Valter Hugo Mãe

Ah, Vila do Conde


As máscaras são como lenços de assoar que se dobram nos bolsos das camisas ou na carteira onde as senhoras têm a fotografia dos netos ou dos falecidos.

Nem me falem no vírus por Vila do Conde, que isto vai sempre parar às Caxinas, com as televisões a mostrarem as nossas dunas. A presidente da autarquia assume que o surto assenta sobretudo no foco da Gencoal, a conserveira aqui diante de minha casa, por onde nunca vi ninguém advertindo ao cuidado.

Várias vezes escutei acerca de pessoas com diagnóstico positivo e que não se deixam em isolamento. Mais, pessoas que não se diagnosticam oficialmente a menos que tenham sintomas graves. Há dias, na fila para os correios, uma moça garantia que, na fábrica, algumas mulheres trabalhavam caladas porque lhes deram sintomas ligeiros e assim não ficavam na mira de ninguém. Vale o que vale. São coisas que se dizem e devem traduzir sobretudo o medo ou o protesto de não haver melhor e mais atempada informação. Não fazemos ideia de como se controlam as coisas. Aqui, pela redondeza, o que se mostra é o descompromisso, o que significa o descontrolo total.

Deram de se juntar à nossa porta os adolescentes e algumas crianças.

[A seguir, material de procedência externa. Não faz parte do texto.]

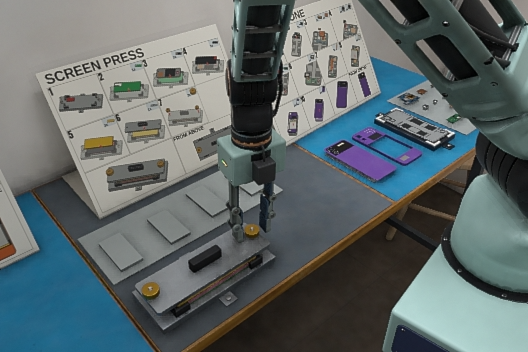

Com colunas de som a tocar umas confusões latinas, sempre a distorcer, ficam em bicicletas e empurrões, gritarias e estardalhaços num grupo de mais de vinte e trinta. Com os velhos a passar os dias inteiros para trás e para diante, ao caminho do pão quente ou das cervejas nos cafés, as máscaras são como lenços de assoar que se dobram nos bolsos das camisas ou na carteira onde as senhoras têm a fotografia dos netos ou dos falecidos. Aqui, à entrada do talho, tira-se a máscara de tão dobradinha e coloca-se no rosto sempre sem fôlego, que nas Caxinas somos todos meio asmáticos, tramados por esta maresia, pela humidade, pela nortada ou lá o que seja que ataca os pulmões. Para cada caminho, atravessa-se a estrepitante festa dos adolescentes, que ficam como carrosseis de bafo em torno de quem passa.

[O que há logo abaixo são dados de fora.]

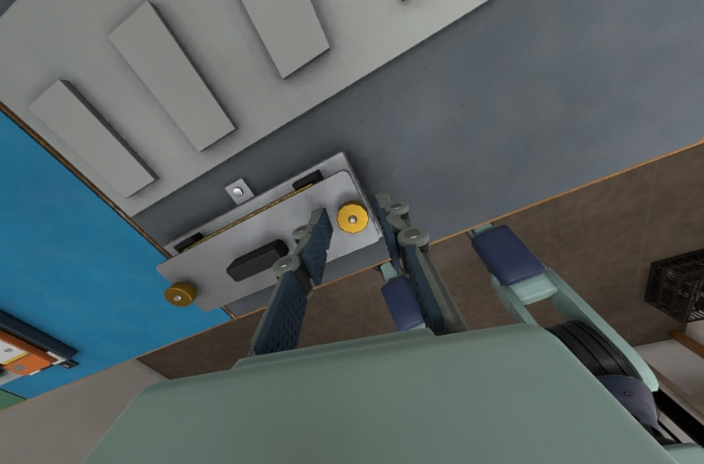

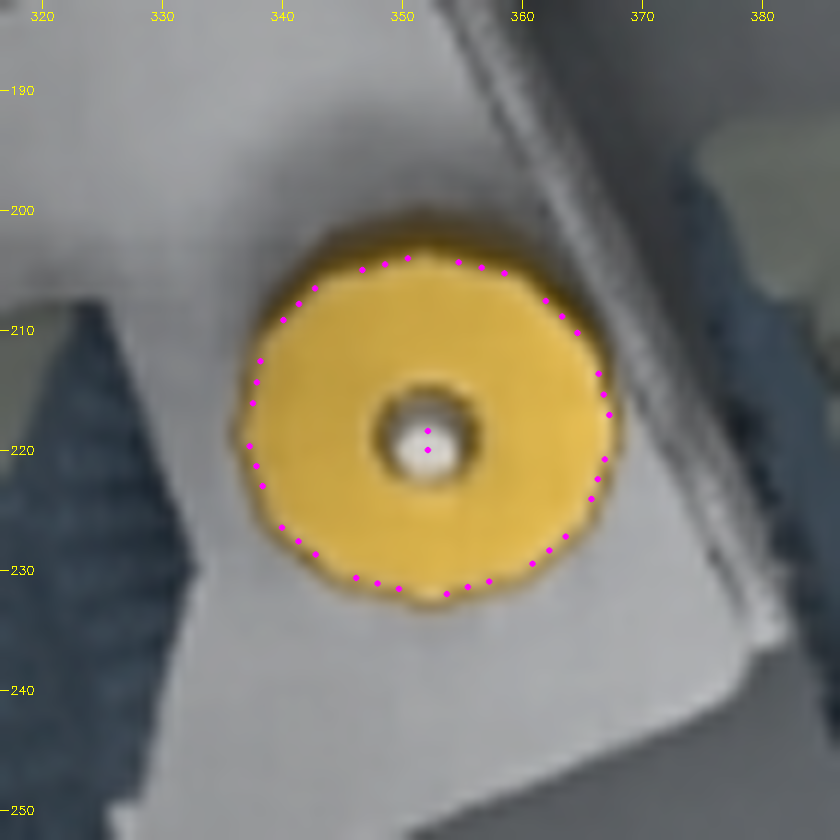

Em pouco mais de trinta dias dobramos os casos que existiam desde o início da pandemia. Os números actualizam-se lentamente, com muito poucas explicações, e nas ruas toda a gente carece de saber onde está, afinal, o problema. Agora vão disciplinar as esplanadas quando se multiplicaram as esplanadas exactamente por se dizer às pessoas que seriam seguras. Ninguém sabe em que ficamos. É tudo meio à deriva e um pouco depois de fazer sentido. Quando a imprensa noticia algo, a população já lá chegou por prudência medrosa. Uma ciência de boca em boca que mostra que, uma e outra vez, não há um serviço audível, inequívoco, no instante certo, prestado por autoridade alguma.

Os franceses estão todos por aí, e mais os que colocam as férias na praia no topo das prioridades de sobrevivência, e as Caxinas lá vão às cegas, sem mais do que a fé no Senhor dos Navegantes, cuja festa foi exactamente no início de agosto, quando isto começou a piorar a sério.

Uma menina perguntou se eu também vinha de França. Disse-me que parecia, porque em França as pessoas iam muito de máscara à rua, como eu, e em Portugal só acontecia para comprarem maçãs e iogurtes. Em Portugal, deve a menina achar, os ares já levam a purga. Tão junto ao oceano, o Senhor dos Navegantes providencia a morte do vírus aos banhistas. É uma autêntica alegria. Por entre o reggaeton, só se vê alegria.